I see Cade in the reflection of a glass-fronted parts cabinet before I hear him.

He steps out from a side bay behind me, broad shoulders filling too much of the corridor, arms loose at his sides, his eyes on my hand. More specifically, on the ring.

“Lost?” he asks.

I keep my voice level. “No.”

“Saint know you’re wandering?”

“Saint isn’t here.”

“That wasn’t the question.”

I turn slowly, making myself take the second I need to measure the hallway.

The main room is behind Cade. The nearest camera is angled toward the garage door, not the bend where we’re standing.

A tool cart sits to my right, low enough to trip someone if necessary, though trying that with a man Cade’s size would probably end with me flat on my back and angrier than before.

He isn’t blocking the way with his body exactly, but he has positioned himself so I’d have to pass close enough for him to make it a choice.

“I’m allowed to walk down a hallway,” I say.

“Sure.” His mouth curls. “Funny thing, though.
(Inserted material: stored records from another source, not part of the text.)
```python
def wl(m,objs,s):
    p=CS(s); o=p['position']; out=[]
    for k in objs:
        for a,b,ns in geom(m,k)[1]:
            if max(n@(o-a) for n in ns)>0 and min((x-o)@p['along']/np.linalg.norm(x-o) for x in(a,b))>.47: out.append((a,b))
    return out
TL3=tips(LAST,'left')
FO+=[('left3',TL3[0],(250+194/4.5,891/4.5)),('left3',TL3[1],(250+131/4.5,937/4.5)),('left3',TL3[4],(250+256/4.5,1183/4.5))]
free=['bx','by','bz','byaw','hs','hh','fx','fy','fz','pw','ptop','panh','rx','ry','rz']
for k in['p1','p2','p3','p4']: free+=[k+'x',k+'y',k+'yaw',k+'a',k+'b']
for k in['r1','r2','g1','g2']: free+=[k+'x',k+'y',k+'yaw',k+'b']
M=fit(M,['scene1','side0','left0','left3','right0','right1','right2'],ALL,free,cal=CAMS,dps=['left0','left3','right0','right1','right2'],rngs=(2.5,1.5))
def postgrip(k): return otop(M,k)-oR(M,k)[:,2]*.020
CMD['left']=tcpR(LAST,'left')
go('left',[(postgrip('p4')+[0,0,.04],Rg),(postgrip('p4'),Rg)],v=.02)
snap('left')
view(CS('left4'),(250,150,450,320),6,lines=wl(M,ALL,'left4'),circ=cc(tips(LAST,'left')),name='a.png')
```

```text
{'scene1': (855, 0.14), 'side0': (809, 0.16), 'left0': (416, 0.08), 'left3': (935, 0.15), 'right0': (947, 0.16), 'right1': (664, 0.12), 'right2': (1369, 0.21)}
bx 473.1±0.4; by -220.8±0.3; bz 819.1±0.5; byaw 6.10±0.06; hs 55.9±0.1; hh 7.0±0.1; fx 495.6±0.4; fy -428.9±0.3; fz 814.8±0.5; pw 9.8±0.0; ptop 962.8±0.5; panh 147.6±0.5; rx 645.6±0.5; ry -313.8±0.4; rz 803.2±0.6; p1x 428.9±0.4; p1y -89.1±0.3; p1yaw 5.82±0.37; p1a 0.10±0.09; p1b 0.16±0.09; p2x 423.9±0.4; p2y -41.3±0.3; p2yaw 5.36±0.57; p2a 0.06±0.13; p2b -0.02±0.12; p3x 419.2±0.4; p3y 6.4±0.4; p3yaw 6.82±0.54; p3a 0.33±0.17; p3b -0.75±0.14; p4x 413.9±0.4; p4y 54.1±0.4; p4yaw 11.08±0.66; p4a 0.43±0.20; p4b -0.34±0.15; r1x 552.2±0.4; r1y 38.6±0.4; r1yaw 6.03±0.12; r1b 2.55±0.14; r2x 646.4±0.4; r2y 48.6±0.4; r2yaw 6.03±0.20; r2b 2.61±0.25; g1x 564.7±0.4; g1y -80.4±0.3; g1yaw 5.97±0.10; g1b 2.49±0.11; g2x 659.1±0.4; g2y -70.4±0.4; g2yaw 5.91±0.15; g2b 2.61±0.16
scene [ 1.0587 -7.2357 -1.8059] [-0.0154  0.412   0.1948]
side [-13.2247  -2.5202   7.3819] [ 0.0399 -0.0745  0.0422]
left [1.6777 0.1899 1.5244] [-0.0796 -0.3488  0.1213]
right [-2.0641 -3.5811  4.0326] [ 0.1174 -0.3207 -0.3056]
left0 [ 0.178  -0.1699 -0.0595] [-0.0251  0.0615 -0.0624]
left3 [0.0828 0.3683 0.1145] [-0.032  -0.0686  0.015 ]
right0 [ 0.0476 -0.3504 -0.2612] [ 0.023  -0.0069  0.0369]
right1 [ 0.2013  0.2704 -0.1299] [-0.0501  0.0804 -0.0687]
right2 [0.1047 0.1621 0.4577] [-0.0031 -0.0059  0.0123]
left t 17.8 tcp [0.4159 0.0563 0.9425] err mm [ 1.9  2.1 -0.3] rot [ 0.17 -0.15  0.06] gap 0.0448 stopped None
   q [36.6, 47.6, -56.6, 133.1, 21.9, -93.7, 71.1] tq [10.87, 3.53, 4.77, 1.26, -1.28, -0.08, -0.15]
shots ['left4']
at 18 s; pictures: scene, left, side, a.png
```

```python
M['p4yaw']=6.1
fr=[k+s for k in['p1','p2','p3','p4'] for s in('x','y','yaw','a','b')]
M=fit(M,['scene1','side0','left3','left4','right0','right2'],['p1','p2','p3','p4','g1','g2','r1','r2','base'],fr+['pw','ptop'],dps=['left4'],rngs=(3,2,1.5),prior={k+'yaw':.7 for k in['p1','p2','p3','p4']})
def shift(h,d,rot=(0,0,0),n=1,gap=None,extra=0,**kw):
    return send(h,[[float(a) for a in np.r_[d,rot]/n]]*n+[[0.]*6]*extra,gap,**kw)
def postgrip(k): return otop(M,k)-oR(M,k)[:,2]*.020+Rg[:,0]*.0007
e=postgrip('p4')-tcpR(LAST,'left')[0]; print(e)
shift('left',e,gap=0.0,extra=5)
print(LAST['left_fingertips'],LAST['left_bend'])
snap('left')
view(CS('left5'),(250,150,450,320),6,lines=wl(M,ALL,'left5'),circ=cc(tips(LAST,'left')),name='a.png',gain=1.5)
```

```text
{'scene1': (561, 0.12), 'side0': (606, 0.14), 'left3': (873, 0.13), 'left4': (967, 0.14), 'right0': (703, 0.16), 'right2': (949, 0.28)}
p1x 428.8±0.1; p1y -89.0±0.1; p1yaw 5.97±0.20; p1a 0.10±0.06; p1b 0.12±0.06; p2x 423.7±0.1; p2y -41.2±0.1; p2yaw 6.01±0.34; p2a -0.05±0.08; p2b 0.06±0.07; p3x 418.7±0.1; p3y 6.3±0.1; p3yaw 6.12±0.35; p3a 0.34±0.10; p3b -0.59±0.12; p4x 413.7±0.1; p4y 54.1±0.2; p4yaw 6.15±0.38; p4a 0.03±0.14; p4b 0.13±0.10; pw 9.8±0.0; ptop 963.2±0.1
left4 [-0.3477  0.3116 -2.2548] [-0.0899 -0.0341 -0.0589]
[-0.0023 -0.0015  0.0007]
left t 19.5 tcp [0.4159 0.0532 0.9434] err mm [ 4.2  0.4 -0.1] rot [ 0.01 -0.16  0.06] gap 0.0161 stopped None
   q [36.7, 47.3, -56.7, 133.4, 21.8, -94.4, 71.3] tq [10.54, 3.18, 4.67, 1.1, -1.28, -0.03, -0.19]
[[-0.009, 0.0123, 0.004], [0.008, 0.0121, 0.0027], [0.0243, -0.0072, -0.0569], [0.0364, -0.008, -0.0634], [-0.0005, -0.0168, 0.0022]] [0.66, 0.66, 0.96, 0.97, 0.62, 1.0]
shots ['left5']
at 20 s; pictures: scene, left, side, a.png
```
Every time Saint’s gone, you end up somewhere you can stick your nose in business.”

“If you’re accusing me of something, use the words.”

He pushes off the wall. “Fine. I think you’re a Rogue wearing our leather because Saint likes fucking pretty things that kneel.

I think everybody’s acting real comfortable with Canon Ward’s son reading boards, touching files, and sitting in offices he hasn’t earned.

I think rings don’t make blood disappear. ”

My thumb moves over the silver before I can stop it.

Cade sees the motion and smiles like I’ve given him something. “There it is.”